Il était une fois un dragon, fort heureux dans son rôle de dragon, bien que totalement inconscient qu’il s’agît d’un rôle, puisque ne vivant pas son histoire comme en étant une mais comme sa propre vie.
Notre dragon, fort heureux donc, eut le malheur de rencontrer un homme. Mais comme un dragon fort heureux qu’il était il n’en conçut nulle crainte, seulement une énorme curiosité.
Il s’approcha donc poliment de l’étrange créature et lui demanda : « Dis-moi, étrange créature, que viens-tu faire en ce lieu ? »
Le dragon aurait pu simplement chasser l’importun, ou même le rôtir pour en faire son déjeuner. Mais il était curieux et… heureux, pour tout dire fort naïf ! Aussi c’est avec amabilité qu’il posa sa question et écouta poliment la réponse de l’homme, qui, hoquetant, lui dit : « Je viens, *hips*, apporter la paix et l’amour en ces terres ! ».
C’est à ce moment du récit qu’il faut faire une digression. L’homme appartenait à une secte fort dangereuse du nom de Rédemption. Leur gourou, un escroc redoutable du nom de Dalaï, avait un jour décidé qu’il était salutaire d’avoir recours aux boissons alcoolisées pour « élever son âme ». (Soit dit en passant, c’était une erreur, chacun sait bien qu’il suffit de secouer violemment et suffisamment longtemps un corps pour en faire élever l’âme ; mais tel n’est pas l’objet de ce récit). La théorie de Dalaï connut un grand succès et il fut bientôt entouré de nombreux disciples hurlant d’une voix avinée : « PAIX ET AMOUR ! ». Pourquoi donc un tel cri ? Mais c’est pourtant très simple, il est bien connu qu’un homme simple sous l’emprise de l’alcool se met à aimer tout le monde !
Le dragon était bien trop naïf pour se douter que l’homme allait causer sa perte. Aussi, sa curiosité attisée par les propos incohérents de l’homme, il lui dit :
« - La paix et l’amour ? Cela semble intéressant. Mais comment comptes-tu t’y prendre ?
- Et bien c’est très, *hips*, simple, lui répondit le Rédempteur titubant sur ses jambes maigres, j’ai apporté avec moi un, *hips*, breuvage qui accomplit des miracles. »
Sur ce il tendit une gourde au pauvre dragon étendu sur un gigantesque tas d’or.

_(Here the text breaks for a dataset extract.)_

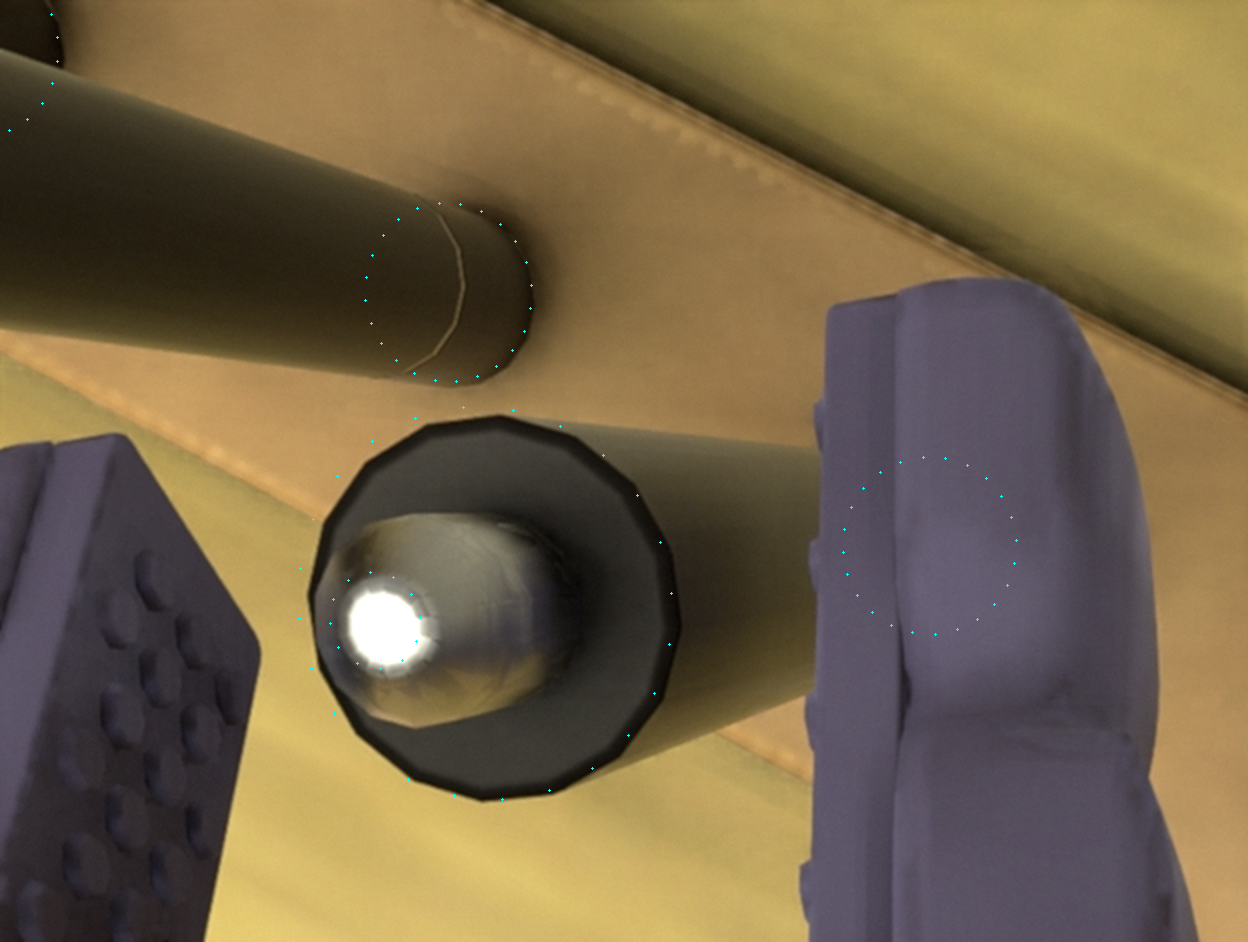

Et ce dernier la but d’un trait.
Bien mal lui en prit, ou plutôt goût il y prit. Le Rédempteur qui n’était pas sans ressources sortit alors une autre gourde, puis une troisième et encore une quatrième… Tant et si bien que quelques heures après leur rencontre l’homme et le dragon devisaient à tue-tête, hurlant de concert mais de façon fort peu musicale des chœurs de : « PAIX ET AMOUR ! ».
Notre pauvre dragon était dès lors perdu. Après le départ de l’irresponsable débris il n’eut en effet de cesse que de renouveler l’expérience de la paix et de l’amour. Ses nombreuses visites dans les tavernes de la région ainsi que les dégâts considérables qu’il y causa ne passèrent cependant pas inaperçus. Il fut bientôt chassé par ses congénères et prié d’aller hurler ses cochonneries ailleurs.

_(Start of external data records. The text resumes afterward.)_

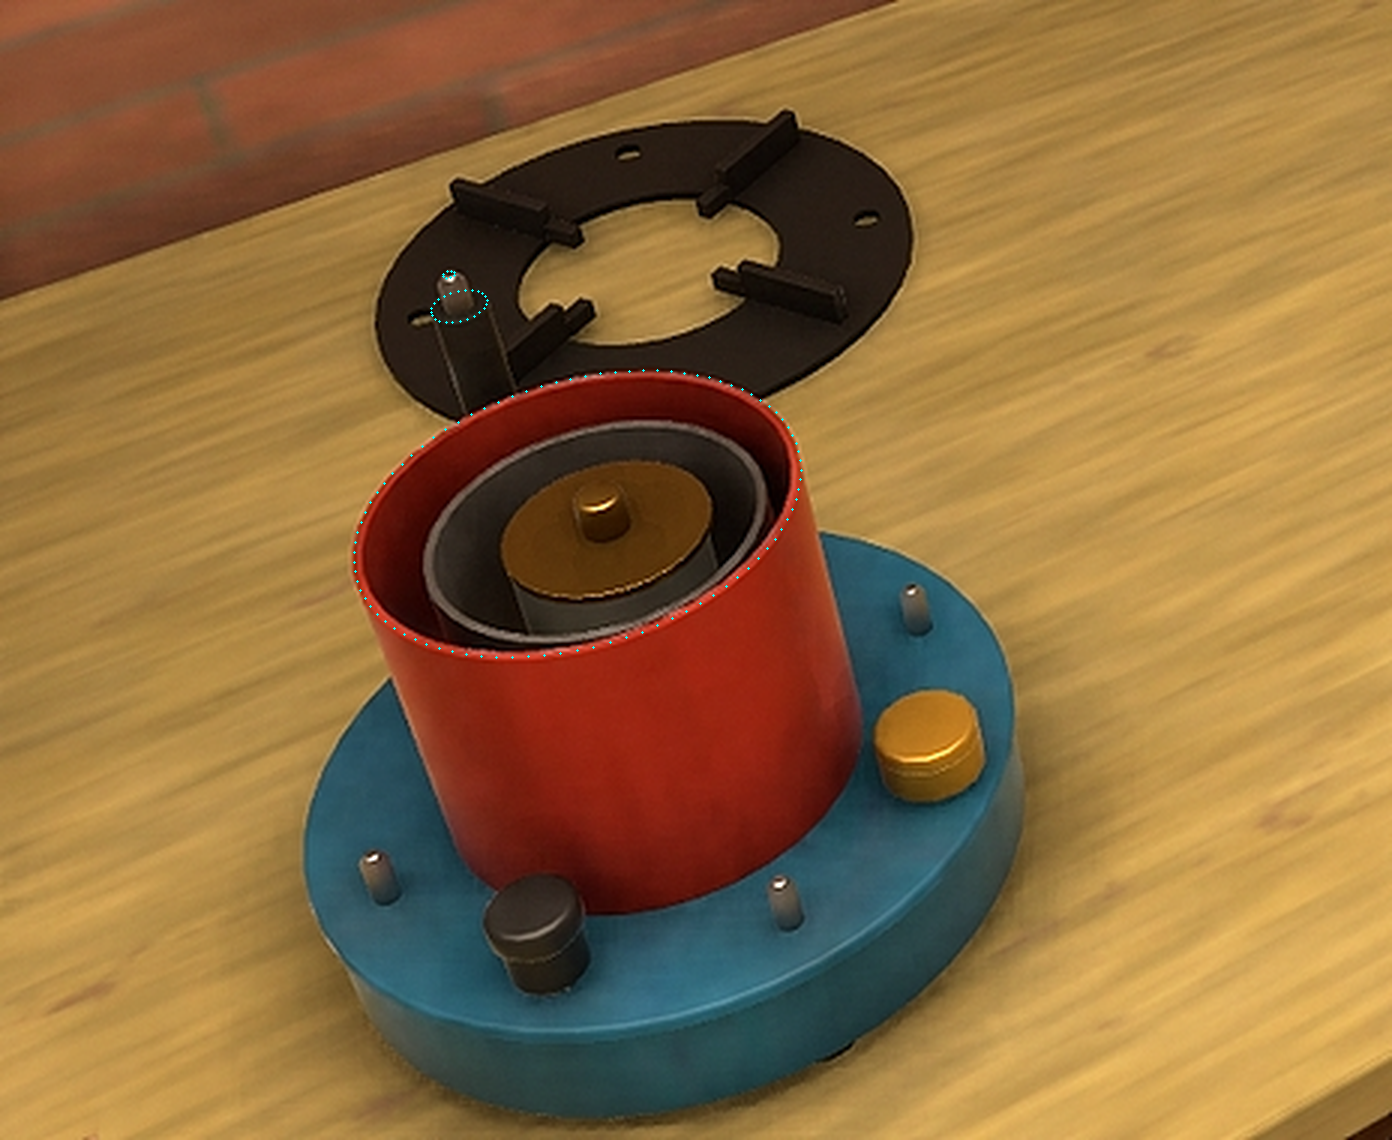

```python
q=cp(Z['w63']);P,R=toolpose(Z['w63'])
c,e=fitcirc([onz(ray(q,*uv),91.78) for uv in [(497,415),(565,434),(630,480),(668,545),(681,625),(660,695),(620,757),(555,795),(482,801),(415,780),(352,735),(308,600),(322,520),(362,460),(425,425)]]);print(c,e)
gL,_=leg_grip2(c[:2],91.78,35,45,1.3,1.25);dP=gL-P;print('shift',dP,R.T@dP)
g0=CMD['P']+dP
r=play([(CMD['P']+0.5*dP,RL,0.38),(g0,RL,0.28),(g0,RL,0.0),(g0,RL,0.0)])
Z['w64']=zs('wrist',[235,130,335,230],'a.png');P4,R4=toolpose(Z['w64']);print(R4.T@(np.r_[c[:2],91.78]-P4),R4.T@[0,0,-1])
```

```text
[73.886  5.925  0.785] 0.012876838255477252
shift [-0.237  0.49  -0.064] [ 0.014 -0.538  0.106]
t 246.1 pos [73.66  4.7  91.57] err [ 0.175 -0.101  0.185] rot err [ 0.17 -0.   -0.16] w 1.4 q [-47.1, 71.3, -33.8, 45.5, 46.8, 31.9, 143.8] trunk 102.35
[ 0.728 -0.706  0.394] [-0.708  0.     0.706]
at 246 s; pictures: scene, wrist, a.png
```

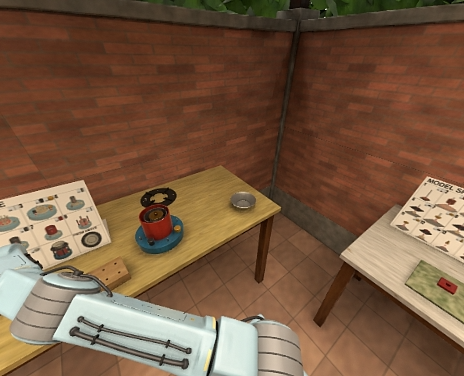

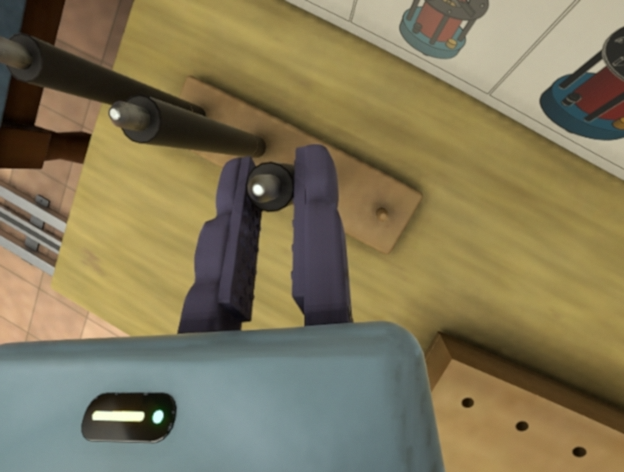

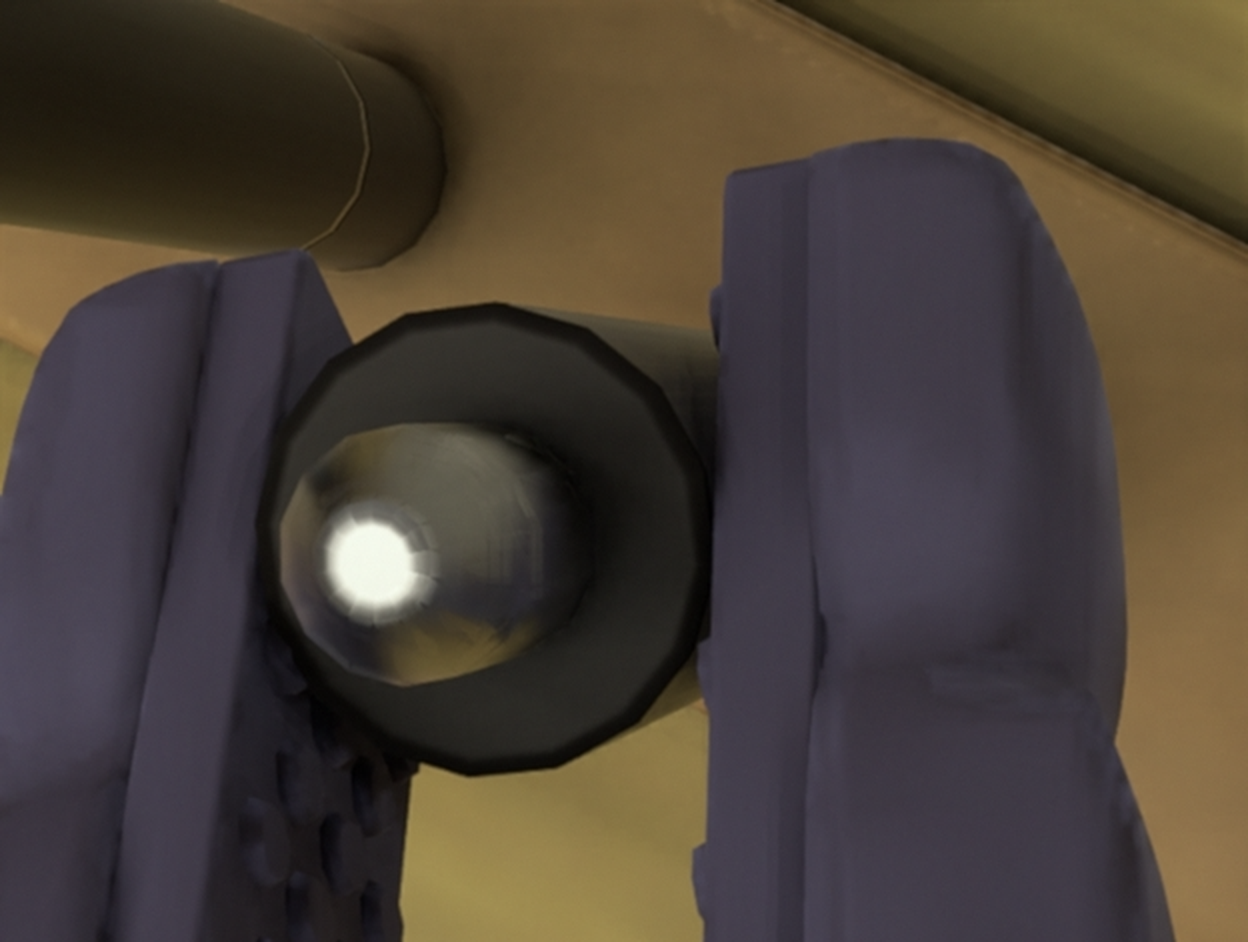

Ainsi commença son triste exil qui perdure jusqu’à ce jour, par la faute d’un inconscient et dangereux rédempteur.
Loin de chez lui le dragon oublia bien vite ce qu’étaient la paix et l’amour, car aucune boisson ne saurait rendre un dragon aussi bête qu’un homme. Cependant il garda bien malgré lui le goût des boissons fermentées et développa celui, tout aussi redoutable, de la vengeance !
Braves gens de ces terres, si vous voyez un dragon décharné et hoquetant passer dans le ciel de votre ville, fuyez les abords des demeures rédemptrices. Car le dragon ivre n’a jamais retrouvé sa sobriété et il tient pour responsable de son exil celui qui a causé sa perte comme ses semblables.
, bonne lecture
... ce n'est même pas du boost
.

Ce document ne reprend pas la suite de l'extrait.